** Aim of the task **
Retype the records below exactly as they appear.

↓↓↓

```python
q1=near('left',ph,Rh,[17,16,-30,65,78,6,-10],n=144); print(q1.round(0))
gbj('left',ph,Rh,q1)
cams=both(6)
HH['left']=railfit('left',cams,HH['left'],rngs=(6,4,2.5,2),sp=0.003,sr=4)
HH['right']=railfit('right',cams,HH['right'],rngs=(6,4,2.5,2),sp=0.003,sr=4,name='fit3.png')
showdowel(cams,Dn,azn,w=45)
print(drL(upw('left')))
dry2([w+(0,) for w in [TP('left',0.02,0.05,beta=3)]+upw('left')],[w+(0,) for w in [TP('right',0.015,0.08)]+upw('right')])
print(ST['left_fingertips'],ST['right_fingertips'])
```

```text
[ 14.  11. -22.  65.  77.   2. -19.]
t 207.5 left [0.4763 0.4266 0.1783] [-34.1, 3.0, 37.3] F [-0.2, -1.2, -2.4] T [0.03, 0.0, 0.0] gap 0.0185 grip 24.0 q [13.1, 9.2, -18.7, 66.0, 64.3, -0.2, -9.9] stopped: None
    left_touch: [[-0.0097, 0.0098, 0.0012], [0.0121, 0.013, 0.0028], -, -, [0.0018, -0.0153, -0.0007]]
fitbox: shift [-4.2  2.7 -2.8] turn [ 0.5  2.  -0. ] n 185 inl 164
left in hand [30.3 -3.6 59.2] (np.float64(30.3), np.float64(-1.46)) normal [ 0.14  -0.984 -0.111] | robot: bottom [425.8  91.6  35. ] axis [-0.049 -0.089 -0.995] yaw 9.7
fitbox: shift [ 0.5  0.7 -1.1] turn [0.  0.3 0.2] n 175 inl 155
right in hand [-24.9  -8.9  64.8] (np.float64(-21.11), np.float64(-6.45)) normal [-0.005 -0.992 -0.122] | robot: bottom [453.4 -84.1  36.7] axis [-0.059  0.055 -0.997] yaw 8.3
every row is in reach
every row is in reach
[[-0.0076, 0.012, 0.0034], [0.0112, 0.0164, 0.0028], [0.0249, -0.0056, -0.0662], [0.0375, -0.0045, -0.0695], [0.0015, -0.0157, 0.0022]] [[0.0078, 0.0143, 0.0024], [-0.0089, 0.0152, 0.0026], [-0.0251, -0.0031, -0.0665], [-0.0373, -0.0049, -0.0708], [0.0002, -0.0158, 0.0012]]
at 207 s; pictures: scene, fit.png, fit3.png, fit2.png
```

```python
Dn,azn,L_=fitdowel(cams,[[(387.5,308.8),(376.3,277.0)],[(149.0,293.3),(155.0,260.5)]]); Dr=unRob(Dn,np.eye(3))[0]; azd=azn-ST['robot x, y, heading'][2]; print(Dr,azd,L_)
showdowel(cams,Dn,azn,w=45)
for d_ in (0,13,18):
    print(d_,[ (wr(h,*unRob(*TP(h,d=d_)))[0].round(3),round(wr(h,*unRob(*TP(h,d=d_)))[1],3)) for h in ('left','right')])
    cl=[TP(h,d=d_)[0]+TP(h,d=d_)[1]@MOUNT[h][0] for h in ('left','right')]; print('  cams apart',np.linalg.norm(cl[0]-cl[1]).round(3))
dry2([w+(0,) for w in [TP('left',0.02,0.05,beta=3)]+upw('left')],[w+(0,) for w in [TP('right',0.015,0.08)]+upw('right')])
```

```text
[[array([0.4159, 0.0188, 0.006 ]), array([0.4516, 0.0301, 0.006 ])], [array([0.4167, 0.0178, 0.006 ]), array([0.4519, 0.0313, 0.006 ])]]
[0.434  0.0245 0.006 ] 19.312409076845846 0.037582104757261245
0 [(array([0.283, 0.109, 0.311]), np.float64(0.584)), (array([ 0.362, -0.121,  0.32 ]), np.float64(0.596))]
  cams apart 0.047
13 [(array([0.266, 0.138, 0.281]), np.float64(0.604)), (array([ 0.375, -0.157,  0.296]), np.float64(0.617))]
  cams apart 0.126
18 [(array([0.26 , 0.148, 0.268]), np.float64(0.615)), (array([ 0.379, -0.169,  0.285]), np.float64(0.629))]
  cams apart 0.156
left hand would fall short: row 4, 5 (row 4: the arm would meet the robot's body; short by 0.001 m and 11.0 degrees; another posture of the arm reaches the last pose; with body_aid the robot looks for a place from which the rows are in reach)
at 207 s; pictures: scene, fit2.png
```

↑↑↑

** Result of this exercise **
```python
q1=near('left',ph,Rh,[17,16,-30,65,78,6,-10],n=144); print(q1.round(0))
gbj('left',ph,Rh,q1)
cams=both(6)
HH['left']=railfit('left',cams,HH['left'],rngs=(6,4,2.5,2),sp=0.003,sr=4)
HH['right']=railfit('right',cams,HH['right'],rngs=(6,4,2.5,2),sp=0.003,sr=4,name='fit3.png')
showdowel(cams,Dn,azn,w=45)
print(drL(upw('left')))
dry2([w+(0,) for w in [TP('left',0.02,0.05,beta=3)]+upw('left')],[w+(0,) for w in [TP('right',0.015,0.08)]+upw('right')])
print(ST['left_fingertips'],ST['right_fingertips'])
```

```text
[ 14.  11. -22.  65.  77.   2. -19.]
t 207.5 left [0.4763 0.4266 0.1783] [-34.1, 3.0, 37.3] F [-0.2, -1.2, -2.4] T [0.03, 0.0, 0.0] gap 0.0185 grip 24.0 q [13.1, 9.2, -18.7, 66.0, 64.3, -0.2, -9.9] stopped: None
    left_touch: [[-0.0097, 0.0098, 0.0012], [0.0121, 0.013, 0.0028], -, -, [0.0018, -0.0153, -0.0007]]
fitbox: shift [-4.2  2.7 -2.8] turn [ 0.5  2.  -0. ] n 185 inl 164
left in hand [30.3 -3.6 59.2] (np.float64(30.3), np.float64(-1.46)) normal [ 0.14  -0.984 -0.111] | robot: bottom [425.8  91.6  35. ] axis [-0.049 -0.089 -0.995] yaw 9.7
fitbox: shift [ 0.5  0.7 -1.1] turn [0.  0.3 0.2] n 175 inl 155
right in hand [-24.9  -8.9  64.8] (np.float64(-21.11), np.float64(-6.45)) normal [-0.005 -0.992 -0.122] | robot: bottom [453.4 -84.1  36.7] axis [-0.059  0.055 -0.997] yaw 8.3
every row is in reach
every row is in reach
[[-0.0076, 0.012, 0.0034], [0.0112, 0.0164, 0.0028], [0.0249, -0.0056, -0.0662], [0.0375, -0.0045, -0.0695], [0.0015, -0.0157, 0.0022]] [[0.0078, 0.0143, 0.0024], [-0.0089, 0.0152, 0.0026], [-0.0251, -0.0031, -0.0665], [-0.0373, -0.0049, -0.0708], [0.0002, -0.0158, 0.0012]]
at 207 s; pictures: scene, fit.png, fit3.png, fit2.png
```

```python
Dn,azn,L_=fitdowel(cams,[[(387.5,308.8),(376.3,277.0)],[(149.0,293.3),(155.0,260.5)]]); Dr=unRob(Dn,np.eye(3))[0]; azd=azn-ST['robot x, y, heading'][2]; print(Dr,azd,L_)
showdowel(cams,Dn,azn,w=45)
for d_ in (0,13,18):
    print(d_,[ (wr(h,*unRob(*TP(h,d=d_)))[0].round(3),round(wr(h,*unRob(*TP(h,d=d_)))[1],3)) for h in ('left','right')])
    cl=[TP(h,d=d_)[0]+TP(h,d=d_)[1]@MOUNT[h][0] for h in ('left','right')]; print('  cams apart',np.linalg.norm(cl[0]-cl[1]).round(3))
dry2([w+(0,) for w in [TP('left',0.02,0.05,beta=3)]+upw('left')],[w+(0,) for w in [TP('right',0.015,0.08)]+upw('right')])
```

```text
[[array([0.4159, 0.0188, 0.006 ]), array([0.4516, 0.0301, 0.006 ])], [array([0.4167, 0.0178, 0.006 ]), array([0.4519, 0.0313, 0.006 ])]]
[0.434  0.0245 0.006 ] 19.312409076845846 0.037582104757261245
0 [(array([0.283, 0.109, 0.311]), np.float64(0.584)), (array([ 0.362, -0.121,  0.32 ]), np.float64(0.596))]
  cams apart 0.047
13 [(array([0.266, 0.138, 0.281]), np.float64(0.604)), (array([ 0.375, -0.157,  0.296]), np.float64(0.617))]
  cams apart 0.126
18 [(array([0.26 , 0.148, 0.268]), np.float64(0.615)), (array([ 0.379, -0.169,  0.285]), np.float64(0.629))]
  cams apart 0.156
left hand would fall short: row 4, 5 (row 4: the arm would meet the robot's body; short by 0.001 m and 11.0 degrees; another posture of the arm reaches the last pose; with body_aid the robot looks for a place from which the rows are in reach)
at 207 s; pictures: scene, fit2.png
```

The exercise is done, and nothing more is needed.